The First Vatican Council doesn’t teach that the charism of infallibility is always present in the Vicar of Christ, but simply that it is not absent in the exercise of his office in its supreme form, that is, when the Sovereign Pontiff teaches as universal Shepherd, ex cathedra, in matters of faith and morals (Pope John’s Council, pp. 175-176). Michael Davies himself can be considered an ultramontane traditionalist, like all those who resisted Vatican II and the Novus Ordo with respect and love for the papacy. This is the position I uphold in my book Love for the Papacy and Filial Resistance to the Pope in the History of Church (Angelico Press, New York, 2019).
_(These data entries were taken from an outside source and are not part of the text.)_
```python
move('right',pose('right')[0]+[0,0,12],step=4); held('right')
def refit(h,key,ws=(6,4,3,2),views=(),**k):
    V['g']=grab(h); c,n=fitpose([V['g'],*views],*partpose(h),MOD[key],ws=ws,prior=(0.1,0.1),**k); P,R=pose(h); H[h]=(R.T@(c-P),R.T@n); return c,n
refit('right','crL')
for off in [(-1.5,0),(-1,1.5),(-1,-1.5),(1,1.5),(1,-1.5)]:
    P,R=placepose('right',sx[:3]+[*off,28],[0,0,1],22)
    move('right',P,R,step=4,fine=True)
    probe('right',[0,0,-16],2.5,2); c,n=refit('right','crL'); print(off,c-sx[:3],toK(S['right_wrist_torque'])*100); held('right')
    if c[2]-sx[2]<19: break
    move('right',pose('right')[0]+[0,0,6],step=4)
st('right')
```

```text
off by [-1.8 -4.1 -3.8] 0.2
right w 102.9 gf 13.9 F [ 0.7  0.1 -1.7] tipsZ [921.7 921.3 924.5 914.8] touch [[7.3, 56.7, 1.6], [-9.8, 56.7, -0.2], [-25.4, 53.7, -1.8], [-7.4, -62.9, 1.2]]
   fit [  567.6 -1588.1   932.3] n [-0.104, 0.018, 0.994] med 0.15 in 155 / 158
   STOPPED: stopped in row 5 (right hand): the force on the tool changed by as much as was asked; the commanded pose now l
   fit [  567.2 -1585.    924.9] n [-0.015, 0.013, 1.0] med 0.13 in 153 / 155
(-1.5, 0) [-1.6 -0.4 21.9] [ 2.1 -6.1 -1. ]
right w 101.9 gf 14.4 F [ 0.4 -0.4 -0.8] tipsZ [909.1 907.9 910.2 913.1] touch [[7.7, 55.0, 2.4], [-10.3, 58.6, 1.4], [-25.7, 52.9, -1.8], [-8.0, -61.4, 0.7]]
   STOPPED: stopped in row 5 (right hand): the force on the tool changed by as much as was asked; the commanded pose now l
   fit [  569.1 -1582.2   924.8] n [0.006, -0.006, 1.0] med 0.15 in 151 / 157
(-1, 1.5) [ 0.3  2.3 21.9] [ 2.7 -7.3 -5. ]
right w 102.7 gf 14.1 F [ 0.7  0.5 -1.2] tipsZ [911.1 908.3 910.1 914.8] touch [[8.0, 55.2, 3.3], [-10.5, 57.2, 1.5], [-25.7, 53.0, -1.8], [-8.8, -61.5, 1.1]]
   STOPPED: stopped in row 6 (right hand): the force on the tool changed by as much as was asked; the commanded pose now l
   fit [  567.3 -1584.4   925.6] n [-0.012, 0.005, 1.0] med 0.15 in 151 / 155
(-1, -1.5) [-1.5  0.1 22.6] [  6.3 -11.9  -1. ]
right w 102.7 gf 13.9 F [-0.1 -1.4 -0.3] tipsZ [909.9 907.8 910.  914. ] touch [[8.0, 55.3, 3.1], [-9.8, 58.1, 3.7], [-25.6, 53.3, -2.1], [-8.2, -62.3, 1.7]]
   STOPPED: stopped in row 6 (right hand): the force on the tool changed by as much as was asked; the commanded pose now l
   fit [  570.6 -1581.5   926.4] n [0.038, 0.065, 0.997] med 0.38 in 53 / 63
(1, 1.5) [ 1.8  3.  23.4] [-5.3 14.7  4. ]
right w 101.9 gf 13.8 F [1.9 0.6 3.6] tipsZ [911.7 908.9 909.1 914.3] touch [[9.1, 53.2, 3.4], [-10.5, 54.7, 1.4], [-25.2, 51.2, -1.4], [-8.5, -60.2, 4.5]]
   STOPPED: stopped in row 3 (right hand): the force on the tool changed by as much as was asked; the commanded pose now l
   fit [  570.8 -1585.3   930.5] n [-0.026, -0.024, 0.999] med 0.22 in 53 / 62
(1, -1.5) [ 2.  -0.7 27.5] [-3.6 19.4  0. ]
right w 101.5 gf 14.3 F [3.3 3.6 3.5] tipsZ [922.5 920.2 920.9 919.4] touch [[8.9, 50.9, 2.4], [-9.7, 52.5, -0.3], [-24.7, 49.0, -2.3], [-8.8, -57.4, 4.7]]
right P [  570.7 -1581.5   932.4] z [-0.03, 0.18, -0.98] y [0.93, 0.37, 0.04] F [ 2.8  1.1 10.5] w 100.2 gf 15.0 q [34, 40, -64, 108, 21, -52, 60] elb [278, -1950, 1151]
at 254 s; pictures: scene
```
In 1875, in their opposition to Chancellor Bismarck, the German bishops declared that the Magisterium of the pope and bishops “is restricted to the contents of the infallible Magisterium of the Church in general, and it is restricted to the contents of the Holy Scripture and tradition” (Denz-H 3116). Pope Pius IX gave his full support to this declaration with his letter Mirabilis illa constantia to the bishops of Germany on March 4, 1875 (Denz-H 3117). I agree entirely with this ultramontane statement which can constitute the basis of a respectful resistance to the unjust decisions of the Holy See.
“Papolatry” and “Magisterialism” were born after the Second Vatican Council: an extreme cult of the person of the Pope that developed in parallel to the humiliation of the Papacy. This has nothing to do with ultramontanism.
I hope I have explained why I am proud to be an ultramontane and why I am worried about the criticisms of ultramontanism.